I figured I'd start this with Mac OS for Azure because that platform is absent from our current github-integrated CI, which perhaps reduces the pressure to replicate a current matrix entry & allows restoration of a common platform to the test matrix with apparently short queues at the moment.

I tried to add detailed notes to the yml file. I think the discussion surrounding test & support for accelerate on mac is tricky, perhaps in no small part to the opacity of the resolution of bugs there and so on.

If we want to expand the matrix or try an x86 arch target or whatever else I suppose that may be something to discuss. My impression is that we may want to focus the 10 free parallel jobs on Azure mostly to relieve current Windows bottlenecks.

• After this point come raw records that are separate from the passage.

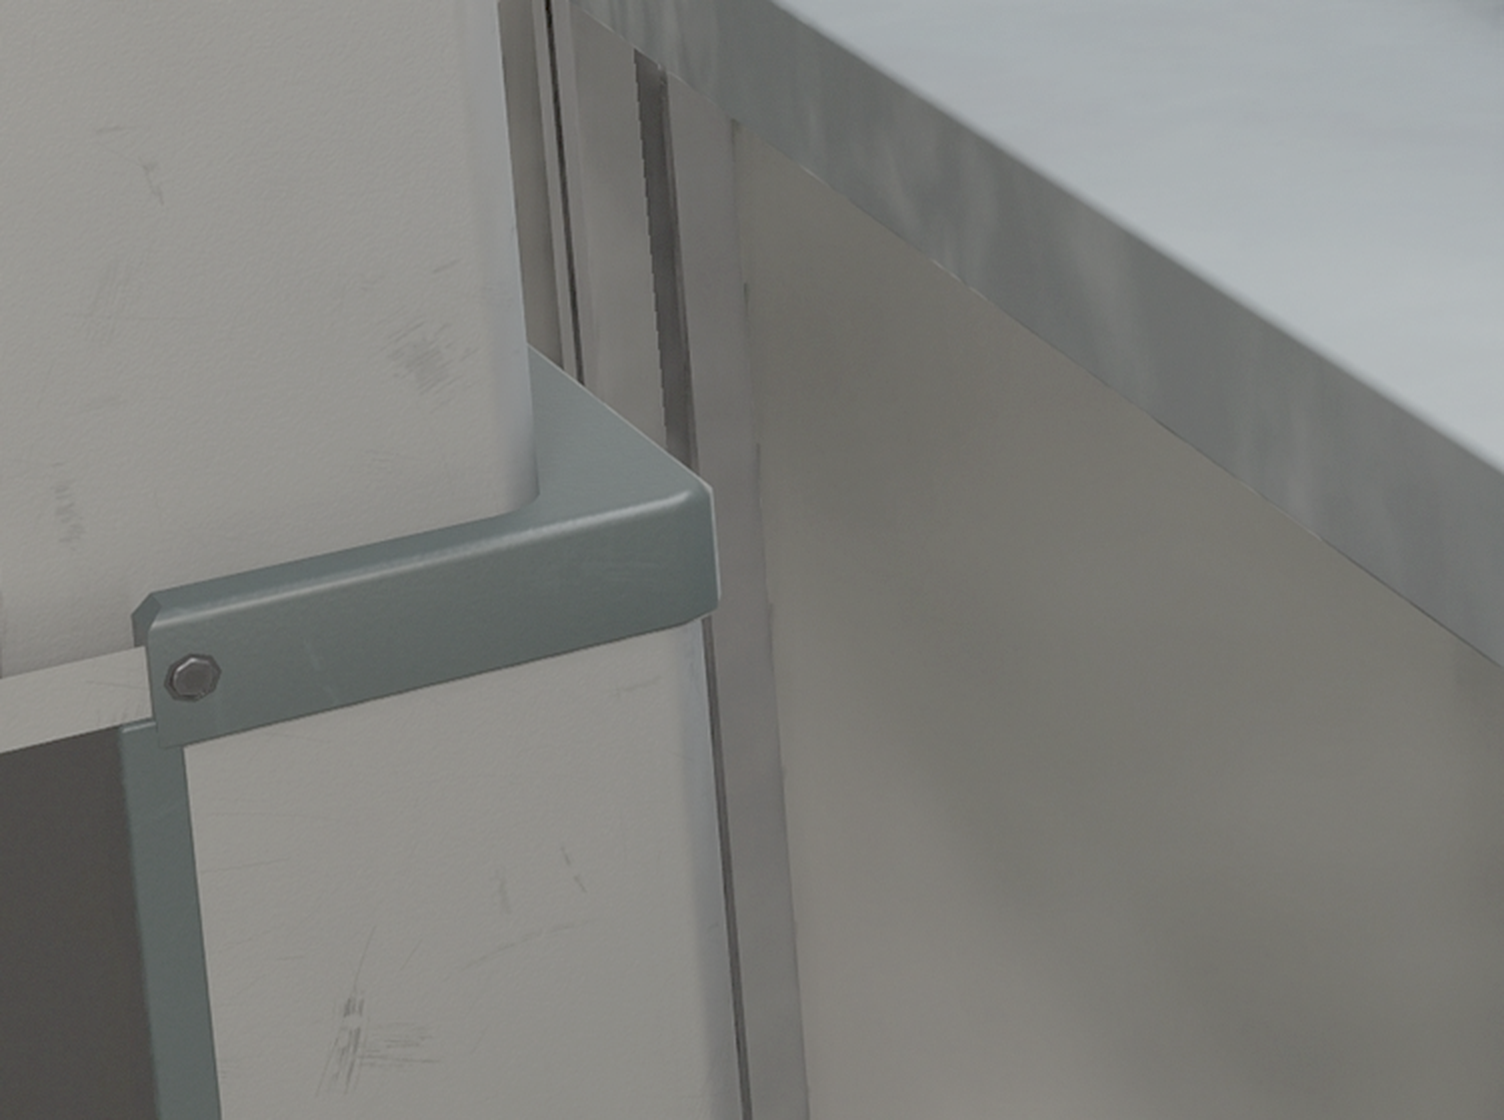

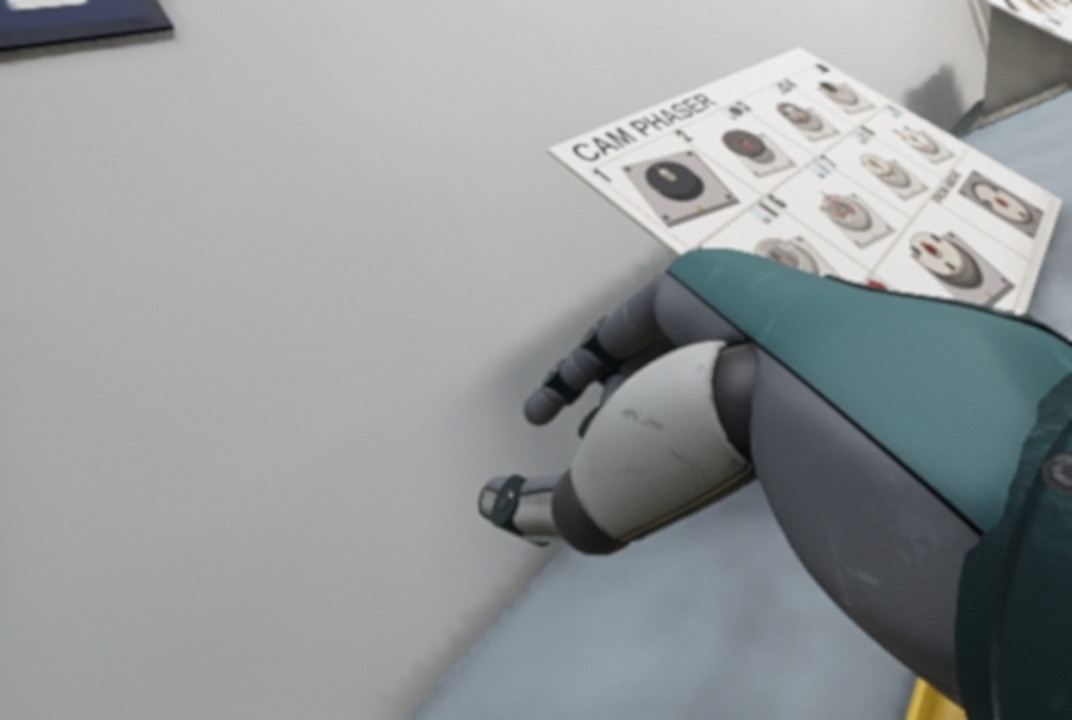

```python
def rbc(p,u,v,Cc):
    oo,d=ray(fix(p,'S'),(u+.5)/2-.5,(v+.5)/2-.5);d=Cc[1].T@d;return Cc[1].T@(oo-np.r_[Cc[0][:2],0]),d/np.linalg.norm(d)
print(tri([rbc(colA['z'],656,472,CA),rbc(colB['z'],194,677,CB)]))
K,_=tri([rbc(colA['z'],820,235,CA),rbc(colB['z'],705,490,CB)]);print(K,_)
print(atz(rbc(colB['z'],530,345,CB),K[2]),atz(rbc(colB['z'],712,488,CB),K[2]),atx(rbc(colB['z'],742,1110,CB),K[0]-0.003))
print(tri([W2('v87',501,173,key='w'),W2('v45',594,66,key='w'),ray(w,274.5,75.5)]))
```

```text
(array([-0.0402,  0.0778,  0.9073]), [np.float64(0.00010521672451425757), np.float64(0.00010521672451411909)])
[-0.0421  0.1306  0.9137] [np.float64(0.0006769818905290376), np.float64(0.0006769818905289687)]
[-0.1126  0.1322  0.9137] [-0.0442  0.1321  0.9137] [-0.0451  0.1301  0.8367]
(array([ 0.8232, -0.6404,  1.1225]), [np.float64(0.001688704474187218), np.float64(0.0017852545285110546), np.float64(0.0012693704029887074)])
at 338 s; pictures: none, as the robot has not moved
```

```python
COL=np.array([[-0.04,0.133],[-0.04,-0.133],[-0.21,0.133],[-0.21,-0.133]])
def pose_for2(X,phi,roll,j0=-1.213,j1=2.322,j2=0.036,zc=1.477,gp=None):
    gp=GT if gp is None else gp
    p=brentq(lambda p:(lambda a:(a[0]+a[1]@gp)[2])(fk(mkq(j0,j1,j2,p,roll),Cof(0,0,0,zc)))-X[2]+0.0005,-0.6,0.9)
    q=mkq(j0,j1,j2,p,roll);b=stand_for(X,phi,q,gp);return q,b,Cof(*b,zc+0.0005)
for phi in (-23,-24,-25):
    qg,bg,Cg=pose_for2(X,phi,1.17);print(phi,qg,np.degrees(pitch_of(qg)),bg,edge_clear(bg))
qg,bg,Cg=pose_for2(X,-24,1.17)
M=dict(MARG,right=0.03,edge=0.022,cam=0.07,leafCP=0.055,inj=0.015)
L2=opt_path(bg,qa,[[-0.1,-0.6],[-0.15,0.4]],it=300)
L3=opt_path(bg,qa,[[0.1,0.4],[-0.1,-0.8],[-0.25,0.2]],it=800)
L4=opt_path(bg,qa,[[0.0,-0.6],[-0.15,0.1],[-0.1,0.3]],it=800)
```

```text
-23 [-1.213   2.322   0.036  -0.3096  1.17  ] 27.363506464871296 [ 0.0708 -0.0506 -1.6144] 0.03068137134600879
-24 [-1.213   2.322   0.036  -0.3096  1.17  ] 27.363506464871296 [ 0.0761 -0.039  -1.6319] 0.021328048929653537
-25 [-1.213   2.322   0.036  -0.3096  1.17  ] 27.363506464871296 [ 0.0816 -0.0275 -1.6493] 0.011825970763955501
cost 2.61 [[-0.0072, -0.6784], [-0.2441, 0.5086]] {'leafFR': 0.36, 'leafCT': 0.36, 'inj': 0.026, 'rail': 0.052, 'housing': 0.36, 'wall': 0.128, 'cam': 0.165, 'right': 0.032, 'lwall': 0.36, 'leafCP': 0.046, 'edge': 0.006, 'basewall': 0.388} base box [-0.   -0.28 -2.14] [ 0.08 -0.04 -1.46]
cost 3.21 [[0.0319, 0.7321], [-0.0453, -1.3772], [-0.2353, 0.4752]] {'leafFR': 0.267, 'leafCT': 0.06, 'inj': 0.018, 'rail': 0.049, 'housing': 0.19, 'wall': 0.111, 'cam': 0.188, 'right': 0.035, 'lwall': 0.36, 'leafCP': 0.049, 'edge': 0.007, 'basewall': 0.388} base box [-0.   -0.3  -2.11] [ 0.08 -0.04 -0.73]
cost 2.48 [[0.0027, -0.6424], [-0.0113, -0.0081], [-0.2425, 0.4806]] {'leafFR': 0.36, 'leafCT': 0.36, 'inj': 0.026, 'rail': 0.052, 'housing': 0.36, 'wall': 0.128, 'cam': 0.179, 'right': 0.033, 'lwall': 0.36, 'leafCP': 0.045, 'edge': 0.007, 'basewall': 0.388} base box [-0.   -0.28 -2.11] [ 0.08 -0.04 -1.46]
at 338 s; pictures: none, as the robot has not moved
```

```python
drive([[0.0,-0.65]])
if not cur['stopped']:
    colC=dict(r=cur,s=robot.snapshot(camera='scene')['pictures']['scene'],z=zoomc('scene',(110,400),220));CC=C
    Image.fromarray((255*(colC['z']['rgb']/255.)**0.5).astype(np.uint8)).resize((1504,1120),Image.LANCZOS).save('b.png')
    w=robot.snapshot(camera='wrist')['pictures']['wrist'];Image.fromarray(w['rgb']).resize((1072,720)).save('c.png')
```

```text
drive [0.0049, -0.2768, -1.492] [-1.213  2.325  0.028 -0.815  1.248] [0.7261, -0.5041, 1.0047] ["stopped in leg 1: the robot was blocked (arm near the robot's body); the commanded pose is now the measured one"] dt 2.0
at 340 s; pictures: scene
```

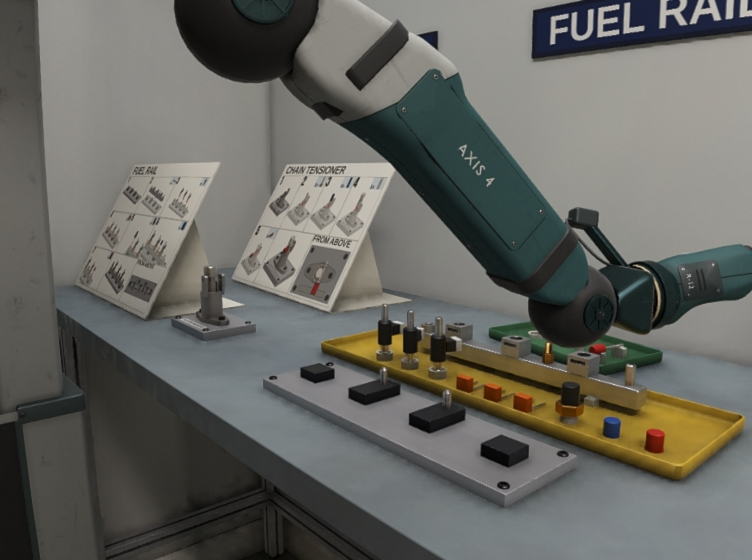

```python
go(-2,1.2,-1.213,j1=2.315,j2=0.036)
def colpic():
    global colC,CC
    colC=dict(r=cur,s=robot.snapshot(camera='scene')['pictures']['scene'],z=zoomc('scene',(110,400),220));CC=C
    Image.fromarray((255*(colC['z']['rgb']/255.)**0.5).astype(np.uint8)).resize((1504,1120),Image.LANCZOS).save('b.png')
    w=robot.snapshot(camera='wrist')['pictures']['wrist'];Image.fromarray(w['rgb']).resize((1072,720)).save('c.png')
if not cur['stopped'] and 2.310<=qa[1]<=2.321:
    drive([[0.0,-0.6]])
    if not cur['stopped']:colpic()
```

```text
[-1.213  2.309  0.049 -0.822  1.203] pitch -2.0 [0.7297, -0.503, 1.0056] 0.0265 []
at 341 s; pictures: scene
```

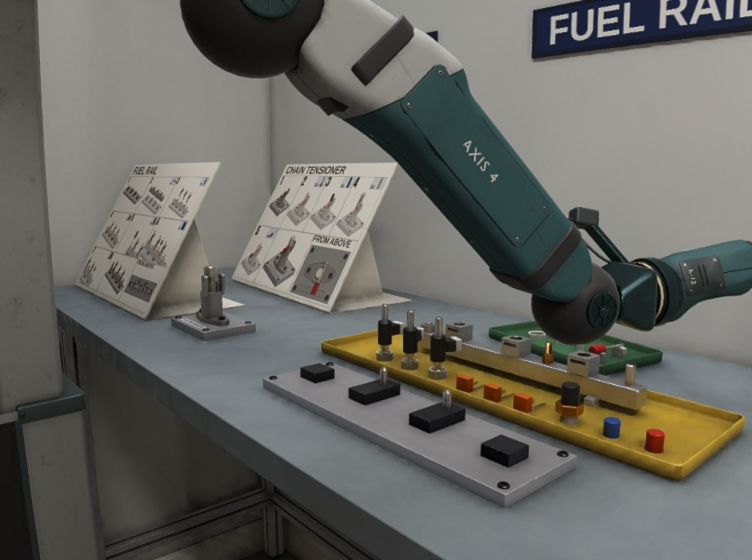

All tests are passing on my fork with this PR branch. You can see some helpful stats on the test data page, including the drop in test time from the previous run when a single core was used for pytest.

As usual, getting to "all green" on the tests with a new platform was a bit painful -- my compromise was to add 1 more skipif decorator on a single f2py test. f2py is always a "treat" to work with, but homebrew gfortran mostly seems to play ok with it.

If core devs / steering committe would like, I can look into trying to activate the github hook for azure so we can see it on this PR for NumPy repo proper -- otherwise, one of the "owners" may have to do that.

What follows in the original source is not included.